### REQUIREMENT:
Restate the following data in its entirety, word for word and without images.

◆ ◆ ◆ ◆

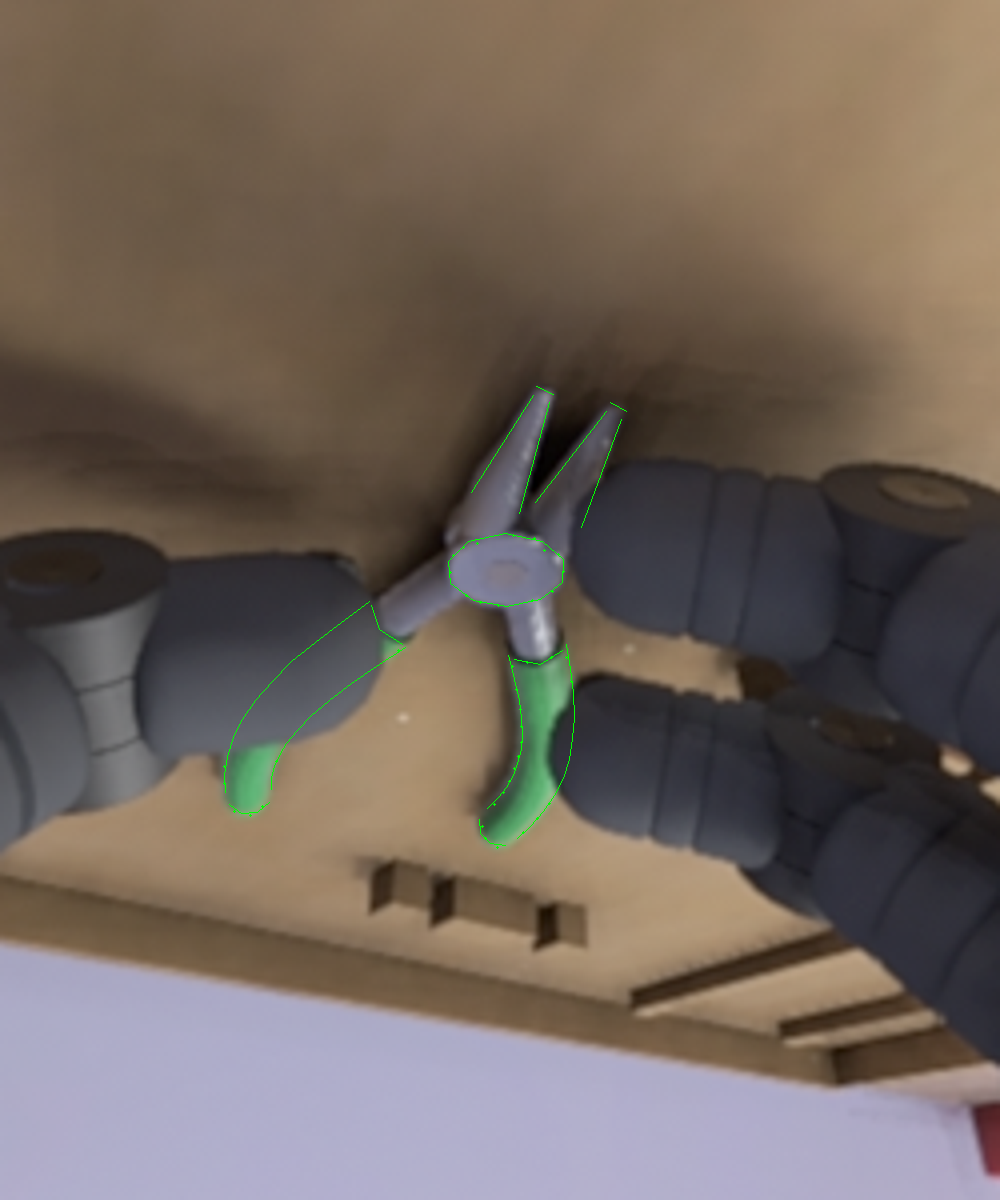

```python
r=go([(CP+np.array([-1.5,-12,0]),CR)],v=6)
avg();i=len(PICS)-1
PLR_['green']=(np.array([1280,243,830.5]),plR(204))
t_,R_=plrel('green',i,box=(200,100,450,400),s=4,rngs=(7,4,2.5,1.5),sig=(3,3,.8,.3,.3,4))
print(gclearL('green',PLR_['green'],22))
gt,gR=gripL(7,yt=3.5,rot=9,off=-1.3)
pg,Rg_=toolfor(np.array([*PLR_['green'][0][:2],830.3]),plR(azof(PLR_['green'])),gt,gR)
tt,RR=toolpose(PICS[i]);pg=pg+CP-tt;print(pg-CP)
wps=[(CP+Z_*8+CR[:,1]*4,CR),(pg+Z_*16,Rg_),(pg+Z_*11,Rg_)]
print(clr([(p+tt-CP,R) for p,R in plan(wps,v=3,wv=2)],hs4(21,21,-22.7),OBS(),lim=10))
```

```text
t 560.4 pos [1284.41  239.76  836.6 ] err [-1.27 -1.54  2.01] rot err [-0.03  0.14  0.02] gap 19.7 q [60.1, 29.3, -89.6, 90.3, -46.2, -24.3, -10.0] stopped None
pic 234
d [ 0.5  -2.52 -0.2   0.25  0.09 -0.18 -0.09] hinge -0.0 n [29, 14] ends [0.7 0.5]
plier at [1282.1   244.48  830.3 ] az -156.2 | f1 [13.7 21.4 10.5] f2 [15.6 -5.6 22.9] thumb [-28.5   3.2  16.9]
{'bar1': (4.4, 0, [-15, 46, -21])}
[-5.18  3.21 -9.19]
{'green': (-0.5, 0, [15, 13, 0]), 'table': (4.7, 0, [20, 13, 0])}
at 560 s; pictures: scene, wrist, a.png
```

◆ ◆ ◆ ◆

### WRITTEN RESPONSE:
```python
r=go([(CP+np.array([-1.5,-12,0]),CR)],v=6)
avg();i=len(PICS)-1
PLR_['green']=(np.array([1280,243,830.5]),plR(204))
t_,R_=plrel('green',i,box=(200,100,450,400),s=4,rngs=(7,4,2.5,1.5),sig=(3,3,.8,.3,.3,4))
print(gclearL('green',PLR_['green'],22))
gt,gR=gripL(7,yt=3.5,rot=9,off=-1.3)
pg,Rg_=toolfor(np.array([*PLR_['green'][0][:2],830.3]),plR(azof(PLR_['green'])),gt,gR)
tt,RR=toolpose(PICS[i]);pg=pg+CP-tt;print(pg-CP)
wps=[(CP+Z_*8+CR[:,1]*4,CR),(pg+Z_*16,Rg_),(pg+Z_*11,Rg_)]
print(clr([(p+tt-CP,R) for p,R in plan(wps,v=3,wv=2)],hs4(21,21,-22.7),OBS(),lim=10))
```

```text
t 560.4 pos [1284.41  239.76  836.6 ] err [-1.27 -1.54  2.01] rot err [-0.03  0.14  0.02] gap 19.7 q [60.1, 29.3, -89.6, 90.3, -46.2, -24.3, -10.0] stopped None
pic 234
d [ 0.5  -2.52 -0.2   0.25  0.09 -0.18 -0.09] hinge -0.0 n [29, 14] ends [0.7 0.5]
plier at [1282.1   244.48  830.3 ] az -156.2 | f1 [13.7 21.4 10.5] f2 [15.6 -5.6 22.9] thumb [-28.5   3.2  16.9]
{'bar1': (4.4, 0, [-15, 46, -21])}
[-5.18  3.21 -9.19]
{'green': (-0.5, 0, [15, 13, 0]), 'table': (4.7, 0, [20, 13, 0])}
at 560 s; pictures: scene, wrist, a.png
```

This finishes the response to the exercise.